Carve-out — create a new ticket with cross-ref instead of reopening, when:
- The new occurrence comes from a clearly different code path or component than the original.
- The original fix is still in place and verified; the bug now manifests through a separate underlying mechanism.
- Reopening would force one file to track two distinct root causes, blurring the investigation.
In the carve-out case:
- Create a new ticket per the standard flow.
- Set
discovered-from: ["#<original-id>"] in frontmatter.
- In the new ticket's "Why it is not a duplicate" section, explain the distinct root cause.
- Add a one-line note to the approved original ticket pointing to the new one:
> Related: #<new-id> — distinct root cause, similar symptom. Do not change the original's status.
When in doubt — reopen. Splitting two distinct causes into separate tickets later is easier than reconstructing two investigations from one merged file.
Query examples (no central index)
The frontmatter is the source of truth; ripgrep is the navigator.
Refresh the project's docs/tickets/README.md only if the conventions in this skill change. Per-ticket state never goes there.
Anti-patterns
- Do not maintain a per-status table in
docs/tickets/README.md — that hand-maintained index is the pain point this convention exists to avoid (frontmatter + rg is the source of truth instead).
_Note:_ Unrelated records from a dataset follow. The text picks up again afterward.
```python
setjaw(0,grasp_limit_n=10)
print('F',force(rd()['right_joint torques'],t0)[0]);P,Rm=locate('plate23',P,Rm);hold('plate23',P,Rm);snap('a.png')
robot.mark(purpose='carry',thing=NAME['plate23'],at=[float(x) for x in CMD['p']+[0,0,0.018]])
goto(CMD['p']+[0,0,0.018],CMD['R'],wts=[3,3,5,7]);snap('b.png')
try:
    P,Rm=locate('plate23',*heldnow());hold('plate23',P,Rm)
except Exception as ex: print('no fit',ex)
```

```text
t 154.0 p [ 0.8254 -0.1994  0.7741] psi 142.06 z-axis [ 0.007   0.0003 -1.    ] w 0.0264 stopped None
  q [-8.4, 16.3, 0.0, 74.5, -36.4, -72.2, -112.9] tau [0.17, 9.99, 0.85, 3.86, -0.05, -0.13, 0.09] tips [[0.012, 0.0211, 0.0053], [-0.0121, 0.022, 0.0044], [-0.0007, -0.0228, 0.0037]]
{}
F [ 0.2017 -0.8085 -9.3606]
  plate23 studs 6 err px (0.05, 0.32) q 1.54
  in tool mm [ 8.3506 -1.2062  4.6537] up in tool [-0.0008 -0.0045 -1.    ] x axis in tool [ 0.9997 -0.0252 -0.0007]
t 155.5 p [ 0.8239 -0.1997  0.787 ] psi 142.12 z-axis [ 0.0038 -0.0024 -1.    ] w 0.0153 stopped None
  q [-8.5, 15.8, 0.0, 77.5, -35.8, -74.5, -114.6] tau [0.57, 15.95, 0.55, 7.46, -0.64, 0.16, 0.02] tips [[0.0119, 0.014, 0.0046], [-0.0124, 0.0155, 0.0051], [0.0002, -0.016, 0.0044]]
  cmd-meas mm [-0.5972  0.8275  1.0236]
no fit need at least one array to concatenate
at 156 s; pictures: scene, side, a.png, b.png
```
- Do not change a ticket's
id after creation. IDs are stable identifiers.
- Do not rename a ticket file when status changes — frontmatter is the source of truth, file path is the stable cross-reference target.
- Do not silently delete failed audits. Reopen with
## Re-audit notes so the history is visible.
- Do not create a new ticket without first running the pre-create search. Duplicate tickets fragment context and waste audit cycles.
- Do not create a new ticket for a regression of an
approved bug when the root cause matches — reopen the original. The carve-out for distinct root cause is the exception, not the default.
- Do not change
discovered: or id: on re-occurrence updates or reopens. They mark the ticket's identity, not the latest sighting.
- Do not silently leave a hack, quick fix, partial implementation, or deferred refactor in the codebase without writing a ticket. The marker ban in CLAUDE.md and this skill are a pair — neither works on its own.
- Do not treat a pre-existing failure as out of scope by default. "It was already broken, not mine" is a ticket trigger, not a pass — walking past a red test or broken build without surfacing it is the same omission as leaving your own debt unticketed.